Department of Environmental Health, Emory University, Rollins School of Public Health, Atlanta, GA, 30322, United States.
Department of Environmental & Occupational Health Sciences, University of Washington, Seattle, WA, 98195, United States.
Environ Res. 2020 Jan;180:108810. doi: 10.1016/j.envres.2019.108810. Epub 2019 Oct 10.
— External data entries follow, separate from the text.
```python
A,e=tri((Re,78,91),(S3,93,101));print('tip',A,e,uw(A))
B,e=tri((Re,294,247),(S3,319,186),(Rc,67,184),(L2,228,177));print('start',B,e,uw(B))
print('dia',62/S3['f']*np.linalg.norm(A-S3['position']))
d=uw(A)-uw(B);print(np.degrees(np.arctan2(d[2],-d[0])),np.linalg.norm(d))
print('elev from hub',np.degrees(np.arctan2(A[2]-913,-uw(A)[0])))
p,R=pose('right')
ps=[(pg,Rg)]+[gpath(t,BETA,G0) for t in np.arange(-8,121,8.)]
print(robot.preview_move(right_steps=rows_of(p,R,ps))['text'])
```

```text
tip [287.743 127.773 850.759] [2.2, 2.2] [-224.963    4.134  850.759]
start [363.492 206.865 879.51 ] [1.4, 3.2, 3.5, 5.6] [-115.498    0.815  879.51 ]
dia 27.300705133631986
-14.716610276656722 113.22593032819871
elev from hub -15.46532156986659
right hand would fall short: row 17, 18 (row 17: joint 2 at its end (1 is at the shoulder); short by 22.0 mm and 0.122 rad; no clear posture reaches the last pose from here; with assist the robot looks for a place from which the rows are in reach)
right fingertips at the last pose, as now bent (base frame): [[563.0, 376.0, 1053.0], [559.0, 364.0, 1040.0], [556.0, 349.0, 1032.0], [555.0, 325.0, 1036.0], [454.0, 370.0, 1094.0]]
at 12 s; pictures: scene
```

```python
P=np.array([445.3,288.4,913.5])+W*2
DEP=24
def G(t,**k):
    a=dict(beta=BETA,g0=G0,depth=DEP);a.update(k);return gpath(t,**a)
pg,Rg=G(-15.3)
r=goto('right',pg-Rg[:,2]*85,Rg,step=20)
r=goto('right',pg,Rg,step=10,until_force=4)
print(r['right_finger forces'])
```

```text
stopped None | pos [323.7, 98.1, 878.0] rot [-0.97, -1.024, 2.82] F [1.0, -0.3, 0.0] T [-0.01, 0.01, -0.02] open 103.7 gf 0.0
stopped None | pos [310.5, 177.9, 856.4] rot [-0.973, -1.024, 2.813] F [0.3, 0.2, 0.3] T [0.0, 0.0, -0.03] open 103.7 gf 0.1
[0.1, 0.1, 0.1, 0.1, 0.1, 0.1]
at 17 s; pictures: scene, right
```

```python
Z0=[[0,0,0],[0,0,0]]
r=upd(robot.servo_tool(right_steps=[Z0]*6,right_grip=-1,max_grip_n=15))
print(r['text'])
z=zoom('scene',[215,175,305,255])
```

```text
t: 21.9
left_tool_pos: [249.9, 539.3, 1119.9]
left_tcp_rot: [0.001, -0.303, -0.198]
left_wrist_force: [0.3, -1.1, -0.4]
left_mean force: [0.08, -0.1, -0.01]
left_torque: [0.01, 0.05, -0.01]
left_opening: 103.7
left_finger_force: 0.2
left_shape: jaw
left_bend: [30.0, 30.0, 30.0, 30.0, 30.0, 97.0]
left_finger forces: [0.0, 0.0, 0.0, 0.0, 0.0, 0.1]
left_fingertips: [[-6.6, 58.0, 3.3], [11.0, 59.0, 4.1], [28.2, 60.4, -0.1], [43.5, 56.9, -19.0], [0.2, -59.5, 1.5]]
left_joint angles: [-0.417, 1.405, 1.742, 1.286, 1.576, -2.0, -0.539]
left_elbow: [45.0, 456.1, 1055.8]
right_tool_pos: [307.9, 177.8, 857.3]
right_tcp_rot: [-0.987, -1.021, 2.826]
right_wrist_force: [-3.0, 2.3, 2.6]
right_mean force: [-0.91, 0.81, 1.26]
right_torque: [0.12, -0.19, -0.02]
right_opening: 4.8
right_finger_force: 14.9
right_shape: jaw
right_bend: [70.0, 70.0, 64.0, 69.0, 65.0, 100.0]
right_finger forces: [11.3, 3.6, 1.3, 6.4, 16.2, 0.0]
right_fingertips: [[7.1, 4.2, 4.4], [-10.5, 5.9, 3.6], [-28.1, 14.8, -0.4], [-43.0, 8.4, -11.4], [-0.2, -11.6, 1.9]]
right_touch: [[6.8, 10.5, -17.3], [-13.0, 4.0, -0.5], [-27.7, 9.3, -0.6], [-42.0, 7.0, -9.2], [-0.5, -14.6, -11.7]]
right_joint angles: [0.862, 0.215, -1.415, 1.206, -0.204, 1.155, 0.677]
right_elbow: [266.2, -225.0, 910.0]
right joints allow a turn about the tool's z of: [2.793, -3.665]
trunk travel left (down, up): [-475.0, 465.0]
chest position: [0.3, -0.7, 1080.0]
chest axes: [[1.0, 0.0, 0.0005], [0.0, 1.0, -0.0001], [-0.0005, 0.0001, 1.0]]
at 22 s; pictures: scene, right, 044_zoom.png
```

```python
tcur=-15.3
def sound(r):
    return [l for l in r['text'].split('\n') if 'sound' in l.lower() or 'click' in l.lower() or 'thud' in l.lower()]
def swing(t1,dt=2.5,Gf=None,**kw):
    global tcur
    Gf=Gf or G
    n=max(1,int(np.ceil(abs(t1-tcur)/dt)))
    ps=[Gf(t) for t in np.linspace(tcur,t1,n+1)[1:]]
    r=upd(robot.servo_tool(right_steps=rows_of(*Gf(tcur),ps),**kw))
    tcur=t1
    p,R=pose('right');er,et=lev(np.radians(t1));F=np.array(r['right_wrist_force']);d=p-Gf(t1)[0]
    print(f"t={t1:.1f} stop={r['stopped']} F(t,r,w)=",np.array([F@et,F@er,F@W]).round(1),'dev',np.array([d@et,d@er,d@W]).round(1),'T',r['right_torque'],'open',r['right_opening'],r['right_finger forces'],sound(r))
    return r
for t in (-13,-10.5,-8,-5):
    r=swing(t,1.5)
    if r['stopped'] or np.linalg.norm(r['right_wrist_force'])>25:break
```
Regulatory monitoring networks are often too sparse to support community-scale PM exposure assessment while emerging low-cost sensors have the potential to fill in the gaps. To date, limited studies, if any, have been conducted to utilize low-cost sensor measurements to improve PM prediction with high spatiotemporal resolutions based on statistical models. Imperial County in California is an exemplary region with sparse Air Quality System (AQS) monitors and a community-operated low-cost network entitled Identifying Violations Affecting Neighborhoods (IVAN). This study aims to evaluate the contribution of IVAN measurements to the quality of PM prediction. We adopted the Random Forest algorithm to estimate daily PM concentrations at a 1-km spatial resolution using three different PM datasets (AQS-only, IVAN-only, and AQS/IVAN combined). The results show that the integration of low-cost sensor measurements is an effective way to significantly improve the quality of PM prediction with an increase of cross-validation (CV) R by ~0.2. The IVAN measurements also contributed to the increased importance of emission source-related covariates and more reasonable spatial patterns of PM. The remaining uncertainty in the calibrated IVAN measurements could still cause apparent outliers in the prediction model, highlighting the need for more effective calibration or integration methods to relieve its negative impact.
监管监测网络通常过于稀疏,无法支持社区规模的 PM 暴露评估,而新兴的低成本传感器具有填补空白的潜力。迄今为止,基于统计模型,很少有(如果有的话)研究利用低成本传感器测量来提高具有高时空分辨率的 PM 预测。加利福尼亚州的帝国县是一个具有稀疏空气质量系统 (AQS) 监测器和一个名为识别影响社区的违规行为 (IVAN) 的社区运营的低成本网络的典型区域。本研究旨在评估 IVAN 测量对 PM 预测质量的贡献。我们采用随机森林算法,使用三个不同的 PM 数据集(仅 AQS、仅 IVAN 和 AQS/IVAN 组合)以 1 公里的空间分辨率估计每日 PM 浓度。结果表明,低成本传感器测量的集成是一种有效方法,可以通过增加交叉验证 (CV) R 约 0.2 来显著提高 PM 预测的质量。IVAN 测量还有助于增加与排放源相关的协变量的重要性和更合理的 PM 空间模式。校准后的 IVAN 测量中仍存在的不确定性可能会在预测模型中导致明显的异常值,突出了需要更有效的校准或集成方法来减轻其负面影响。